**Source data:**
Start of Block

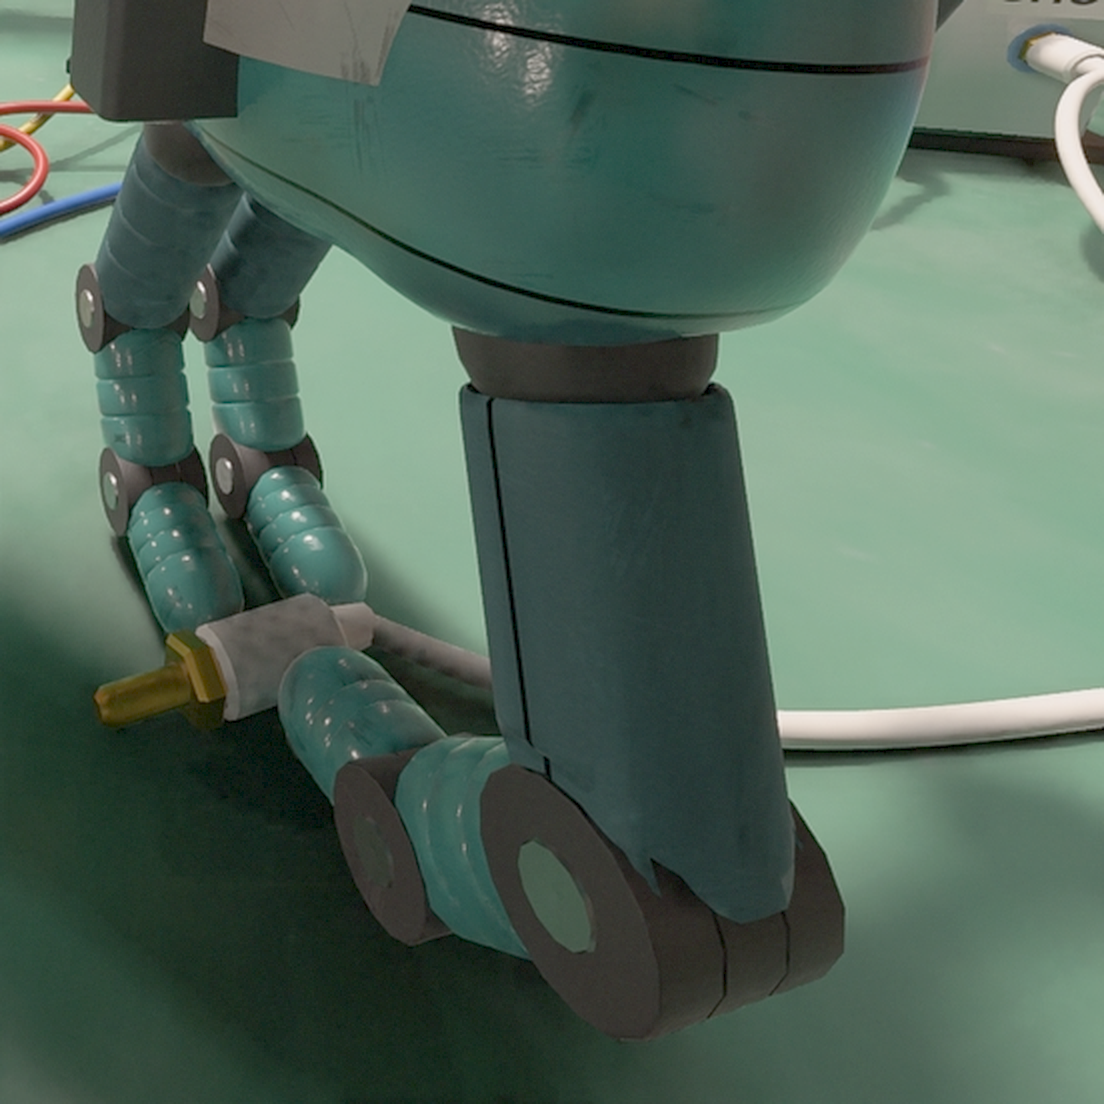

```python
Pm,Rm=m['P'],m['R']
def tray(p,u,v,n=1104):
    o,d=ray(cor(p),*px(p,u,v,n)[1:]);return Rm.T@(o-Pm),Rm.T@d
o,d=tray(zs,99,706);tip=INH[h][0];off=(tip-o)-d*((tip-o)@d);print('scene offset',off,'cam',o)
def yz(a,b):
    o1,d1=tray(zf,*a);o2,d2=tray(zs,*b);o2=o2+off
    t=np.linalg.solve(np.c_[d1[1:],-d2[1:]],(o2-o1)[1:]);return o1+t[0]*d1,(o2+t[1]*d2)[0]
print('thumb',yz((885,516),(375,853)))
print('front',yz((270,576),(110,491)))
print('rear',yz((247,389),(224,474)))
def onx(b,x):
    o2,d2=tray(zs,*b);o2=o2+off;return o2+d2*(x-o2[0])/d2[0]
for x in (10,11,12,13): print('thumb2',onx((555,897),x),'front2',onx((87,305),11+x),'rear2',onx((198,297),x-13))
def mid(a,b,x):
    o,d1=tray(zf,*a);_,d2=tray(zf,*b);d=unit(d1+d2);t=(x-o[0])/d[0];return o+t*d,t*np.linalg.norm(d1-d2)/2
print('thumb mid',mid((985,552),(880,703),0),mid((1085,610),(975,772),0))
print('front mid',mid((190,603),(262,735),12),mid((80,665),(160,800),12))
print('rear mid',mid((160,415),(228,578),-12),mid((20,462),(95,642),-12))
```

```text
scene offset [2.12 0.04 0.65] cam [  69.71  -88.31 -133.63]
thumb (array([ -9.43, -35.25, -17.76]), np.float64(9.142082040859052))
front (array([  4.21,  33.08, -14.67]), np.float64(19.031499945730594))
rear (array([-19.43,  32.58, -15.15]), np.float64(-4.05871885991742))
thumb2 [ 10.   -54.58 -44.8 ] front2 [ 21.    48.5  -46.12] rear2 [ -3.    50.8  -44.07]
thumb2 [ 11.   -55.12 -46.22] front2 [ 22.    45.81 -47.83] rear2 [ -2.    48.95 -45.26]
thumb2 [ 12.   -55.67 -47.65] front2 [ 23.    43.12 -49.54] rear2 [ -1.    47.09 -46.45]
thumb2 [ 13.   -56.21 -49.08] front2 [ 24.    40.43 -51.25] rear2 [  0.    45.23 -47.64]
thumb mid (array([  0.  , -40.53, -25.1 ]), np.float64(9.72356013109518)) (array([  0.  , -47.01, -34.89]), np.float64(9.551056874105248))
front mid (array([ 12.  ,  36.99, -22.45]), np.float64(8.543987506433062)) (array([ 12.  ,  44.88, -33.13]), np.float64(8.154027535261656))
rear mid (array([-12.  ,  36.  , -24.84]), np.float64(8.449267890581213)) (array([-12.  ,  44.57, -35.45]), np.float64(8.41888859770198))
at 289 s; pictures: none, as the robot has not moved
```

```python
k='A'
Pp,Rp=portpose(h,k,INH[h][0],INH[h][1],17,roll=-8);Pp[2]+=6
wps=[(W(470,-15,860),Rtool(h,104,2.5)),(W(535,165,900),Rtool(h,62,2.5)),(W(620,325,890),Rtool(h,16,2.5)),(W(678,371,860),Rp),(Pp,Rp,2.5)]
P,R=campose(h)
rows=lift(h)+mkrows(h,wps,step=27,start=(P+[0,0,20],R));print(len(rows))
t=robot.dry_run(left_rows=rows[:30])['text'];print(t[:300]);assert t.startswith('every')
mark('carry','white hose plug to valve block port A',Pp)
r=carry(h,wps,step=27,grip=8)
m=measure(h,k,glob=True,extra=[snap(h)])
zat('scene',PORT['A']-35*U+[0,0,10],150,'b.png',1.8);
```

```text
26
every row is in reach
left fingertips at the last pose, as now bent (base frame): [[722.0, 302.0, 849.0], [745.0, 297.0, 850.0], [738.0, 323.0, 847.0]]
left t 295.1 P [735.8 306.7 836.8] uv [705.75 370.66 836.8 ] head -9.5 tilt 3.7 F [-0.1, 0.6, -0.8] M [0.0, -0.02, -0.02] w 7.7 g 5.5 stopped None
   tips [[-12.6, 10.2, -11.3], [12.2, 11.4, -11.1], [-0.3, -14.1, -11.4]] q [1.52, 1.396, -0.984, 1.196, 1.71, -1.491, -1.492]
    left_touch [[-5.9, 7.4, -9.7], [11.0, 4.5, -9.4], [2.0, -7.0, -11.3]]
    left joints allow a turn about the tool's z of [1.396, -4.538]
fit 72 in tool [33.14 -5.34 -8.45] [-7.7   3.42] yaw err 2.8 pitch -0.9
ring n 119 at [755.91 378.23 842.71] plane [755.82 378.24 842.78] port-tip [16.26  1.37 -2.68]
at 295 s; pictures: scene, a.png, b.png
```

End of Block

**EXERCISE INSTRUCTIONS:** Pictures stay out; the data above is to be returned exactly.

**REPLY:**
```python
Pm,Rm=m['P'],m['R']
def tray(p,u,v,n=1104):
    o,d=ray(cor(p),*px(p,u,v,n)[1:]);return Rm.T@(o-Pm),Rm.T@d
o,d=tray(zs,99,706);tip=INH[h][0];off=(tip-o)-d*((tip-o)@d);print('scene offset',off,'cam',o)
def yz(a,b):
    o1,d1=tray(zf,*a);o2,d2=tray(zs,*b);o2=o2+off
    t=np.linalg.solve(np.c_[d1[1:],-d2[1:]],(o2-o1)[1:]);return o1+t[0]*d1,(o2+t[1]*d2)[0]
print('thumb',yz((885,516),(375,853)))
print('front',yz((270,576),(110,491)))
print('rear',yz((247,389),(224,474)))
def onx(b,x):
    o2,d2=tray(zs,*b);o2=o2+off;return o2+d2*(x-o2[0])/d2[0]
for x in (10,11,12,13): print('thumb2',onx((555,897),x),'front2',onx((87,305),11+x),'rear2',onx((198,297),x-13))
def mid(a,b,x):
    o,d1=tray(zf,*a);_,d2=tray(zf,*b);d=unit(d1+d2);t=(x-o[0])/d[0];return o+t*d,t*np.linalg.norm(d1-d2)/2
print('thumb mid',mid((985,552),(880,703),0),mid((1085,610),(975,772),0))
print('front mid',mid((190,603),(262,735),12),mid((80,665),(160,800),12))
print('rear mid',mid((160,415),(228,578),-12),mid((20,462),(95,642),-12))
```

```text
scene offset [2.12 0.04 0.65] cam [  69.71  -88.31 -133.63]
thumb (array([ -9.43, -35.25, -17.76]), np.float64(9.142082040859052))
front (array([  4.21,  33.08, -14.67]), np.float64(19.031499945730594))
rear (array([-19.43,  32.58, -15.15]), np.float64(-4.05871885991742))
thumb2 [ 10.   -54.58 -44.8 ] front2 [ 21.    48.5  -46.12] rear2 [ -3.    50.8  -44.07]
thumb2 [ 11.   -55.12 -46.22] front2 [ 22.    45.81 -47.83] rear2 [ -2.    48.95 -45.26]
thumb2 [ 12.   -55.67 -47.65] front2 [ 23.    43.12 -49.54] rear2 [ -1.    47.09 -46.45]
thumb2 [ 13.   -56.21 -49.08] front2 [ 24.    40.43 -51.25] rear2 [  0.    45.23 -47.64]
thumb mid (array([  0.  , -40.53, -25.1 ]), np.float64(9.72356013109518)) (array([  0.  , -47.01, -34.89]), np.float64(9.551056874105248))
front mid (array([ 12.  ,  36.99, -22.45]), np.float64(8.543987506433062)) (array([ 12.  ,  44.88, -33.13]), np.float64(8.154027535261656))
rear mid (array([-12.  ,  36.  , -24.84]), np.float64(8.449267890581213)) (array([-12.  ,  44.57, -35.45]), np.float64(8.41888859770198))
at 289 s; pictures: none, as the robot has not moved
```

```python
k='A'
Pp,Rp=portpose(h,k,INH[h][0],INH[h][1],17,roll=-8);Pp[2]+=6
wps=[(W(470,-15,860),Rtool(h,104,2.5)),(W(535,165,900),Rtool(h,62,2.5)),(W(620,325,890),Rtool(h,16,2.5)),(W(678,371,860),Rp),(Pp,Rp,2.5)]
P,R=campose(h)
rows=lift(h)+mkrows(h,wps,step=27,start=(P+[0,0,20],R));print(len(rows))
t=robot.dry_run(left_rows=rows[:30])['text'];print(t[:300]);assert t.startswith('every')
mark('carry','white hose plug to valve block port A',Pp)
r=carry(h,wps,step=27,grip=8)
m=measure(h,k,glob=True,extra=[snap(h)])
zat('scene',PORT['A']-35*U+[0,0,10],150,'b.png',1.8);
```

```text
26
every row is in reach
left fingertips at the last pose, as now bent (base frame): [[722.0, 302.0, 849.0], [745.0, 297.0, 850.0], [738.0, 323.0, 847.0]]
left t 295.1 P [735.8 306.7 836.8] uv [705.75 370.66 836.8 ] head -9.5 tilt 3.7 F [-0.1, 0.6, -0.8] M [0.0, -0.02, -0.02] w 7.7 g 5.5 stopped None
   tips [[-12.6, 10.2, -11.3], [12.2, 11.4, -11.1], [-0.3, -14.1, -11.4]] q [1.52, 1.396, -0.984, 1.196, 1.71, -1.491, -1.492]
    left_touch [[-5.9, 7.4, -9.7], [11.0, 4.5, -9.4], [2.0, -7.0, -11.3]]
    left joints allow a turn about the tool's z of [1.396, -4.538]
fit 72 in tool [33.14 -5.34 -8.45] [-7.7   3.42] yaw err 2.8 pitch -0.9
ring n 119 at [755.91 378.23 842.71] plane [755.82 378.24 842.78] port-tip [16.26  1.37 -2.68]
at 295 s; pictures: scene, a.png, b.png
```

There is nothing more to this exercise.